4/14/24
Newsletter #583
The Crack of Dawn
When I was as little as I can remember, still crawling, my dad had his office desk – which was his business – located in their bedroom. He had a small desk, a white fiberglass Eames chair, and a trashcan covered with a map of the world that he had had told me at some point that he had gotten when he was fourteen years old, during World War II. The map was dated 1944. Therefore, it was a map of the world in such great flux that it didn’t really represent the world at that present moment. I suppose that to just stay in business the trashcan company simply kept using the map previous to the war. As opposed to showing, “Nazi-Occupied France” or “Nazi-Occupied Poland,” it just said France and Poland.

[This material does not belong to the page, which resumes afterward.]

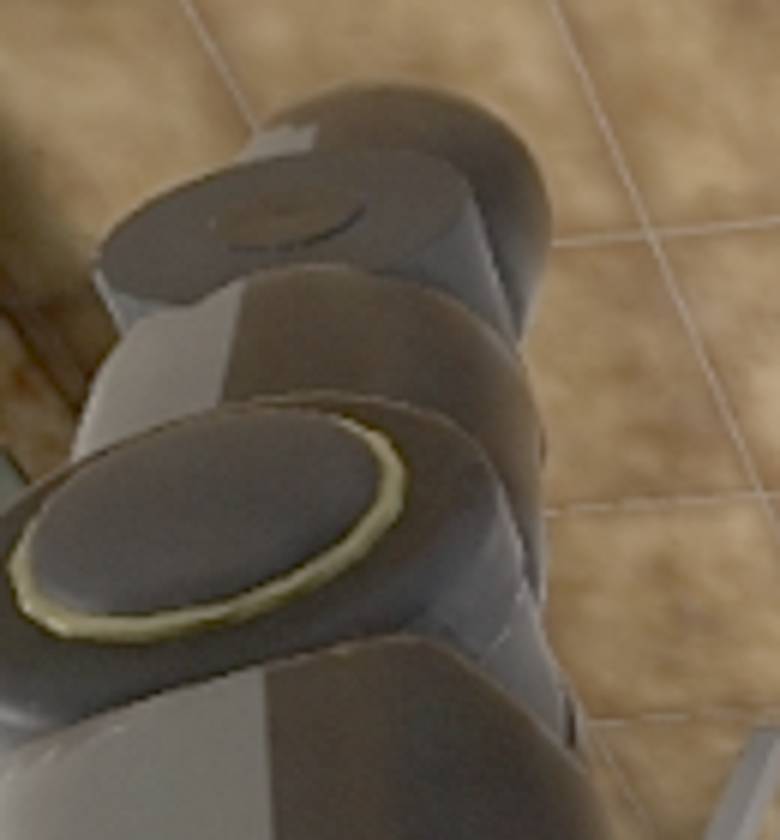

The trashcan was made of tin. The top edge of the tin had been folded over, thus avoiding a dangerous, sharp edge. But the folded-over tin, which was then bent into an oval creating the trashcan, couldn’t handle the stress and at some point, over the years, cracked about every four inches. It was a shoddy piece of wartime manufacturing; however, it was a wonderfully detailed map of the world from about 1935-1938.
Israel was Palestine, with an indication of “British Protectorate.” Zaire was the Belgian Congo, and every other European colonized country in Africa was shown. It was absolutely fascinating.
If this were a good dramatic story there would be some flashbacks at this point of my dad pointing out places on the map and explaining things, like where things are. Alas, he never did that.
However, when we moved from that house when I was nine, I specifically asked my dad if I could have his trashcan. He smiled and told me about getting it when he was a kid and said yeah, sure.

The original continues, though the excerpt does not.